21. Комментаторы полагают, что загадочные слова были древневрейскими/ арамейскими названиями (отчасти искаженными) трех денежных мер – “мены”, “шекеля” и “перша” (равного “половине мены”). Вавилоняне говорили на диалекте аккадского языка; Даниил, в зависимости от хронологии, – на древнееврейском или его позднем арамейском варианте.

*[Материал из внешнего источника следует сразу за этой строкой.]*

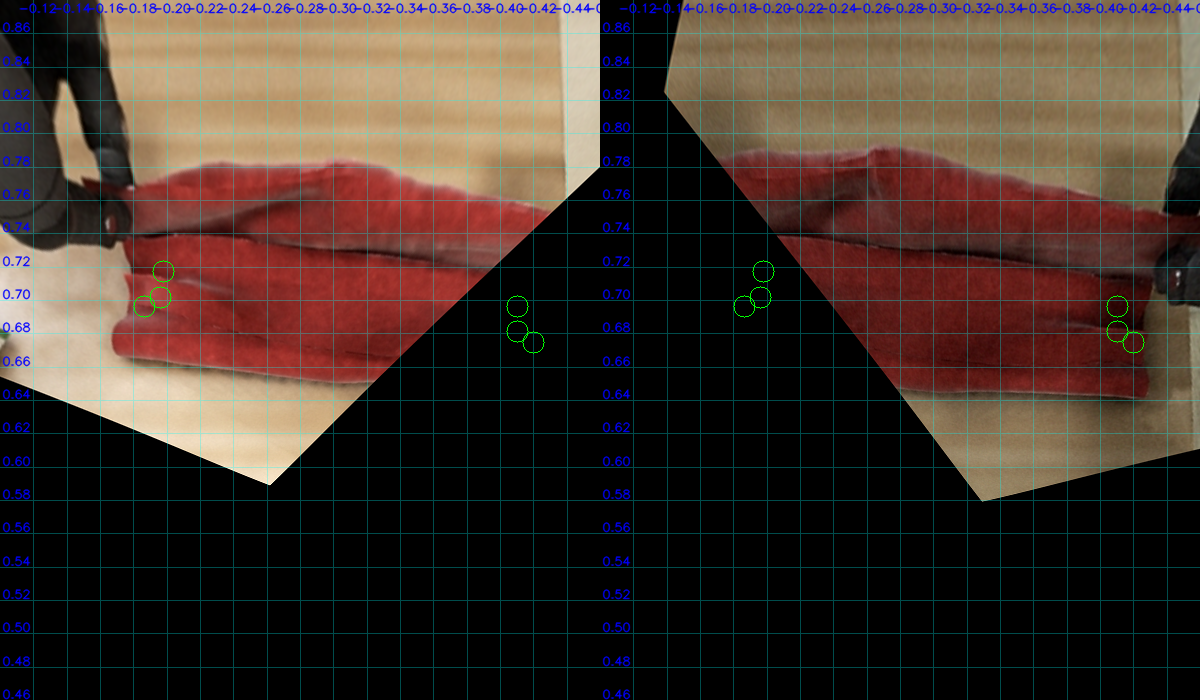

Даниил, разумется владел и аккадским, но Валтасар и его окружение не знали его языка, относящегося к другой (восточной, а не западной) ветви семитской группы. (За консультацию я благодарен Роджеру Вударду [Roger Woodard] и Андрею Архипову.) Таким образом, надпись требовала одновременно и перевода, и толкования – как если бы, скажем, нам пришлось иметь дело с текстом вроде “фунт, гинея, полкроны”, причем все три слова означали бы меры веса (как “фунт”) и были написаны по-английски.

22. Кстати, корень “Ра[и]с” по-семитски значит “голова, глава”. Возможно, отсюда популярность имени “Раиса” в еврейском и татарском (из арабского) ономастических субкодах русского языка.

23. Одной из них венчается, например, рассматриваемая глава: царство оказывается разделенным – ПЕРЕС – между Мидянами и… Персами!

24. Совпадение имен в оригинале фонетически не столь точное, как в русской Библии, которая, впрочем, отражает их семантическое тождество: и Belshezzar (имя царя), и Belteshazzar (имя Даниила) означают “да сохранит [укрепит] Бог/Господь [Бел, Ваал] царя”. Исторический Валтасар был, повидимому, не сыном, а внуком Навуходоносора (Тальмон: 344). Валтасаром звали, кстати, и одного из трех волхвов, пришедших поклонявшиться новрожденному Иисусу.

25. О “ницшеанстве” Бабеля см. Фейлен 1974, Фрейдин 1993, а также в гл. 1, 2 и 7.

26. Таков, например, конец книги Даниила, где непонятный самому Даниилу смысл пророчеств объявляется сокрытым и запечатанным до последнего времени (12: 8-9); см. Тальмон: 350.

27. О подтверждении обоснованности “толстовского страха” в финале рассказа см. Стайн: 247; о слепоте героя к предвестиям “смертности” см. Карден: 209.

28. Ср. разговор, приводимый Горьким:

“Сегодня [… Толстой] спросил Чехова: – Вы сильно распутничали в юности? – А. П. […] сказал что-то невнятное, а Л. Н., глядя в море, признался: – Я был неутомимый… – […] употребив в конце фразы соленое мужицкое слово” (14: 261-262).

О теме “секса” у Горького и Бабеля в связи с мемуарами Горького о Толстом см. в гл. 7.

29. Впрочем, в древнееврейском, точнее, арамейском оригинале (в отличие от русского перевода) фигурирует просто “бык”.

30. Аналогичное “оборонительное” имя носит и Навуходоносор: “защити мою корону [границу]”. Оборона эта, однако, обречена на поражение, ибо от высшего суда спасения нет: Даниил значит “Бог [“Ил”, “Эль”] мой судья”!

31. Форестье подчеркивает также, что писатель любил животных и с сочувствием изображал их гибель, в частности, в “Мадемуазель Кокотке” (Мопассан 1974-1979, 1: 1271, 1278).

32. В словах Лютова: “Я читал и подстерегал, ликуя, таинственную кривую ленинской прямой” (“Мой первый гусь”; 2: 34) явственно слышится бабелевское автометаописание.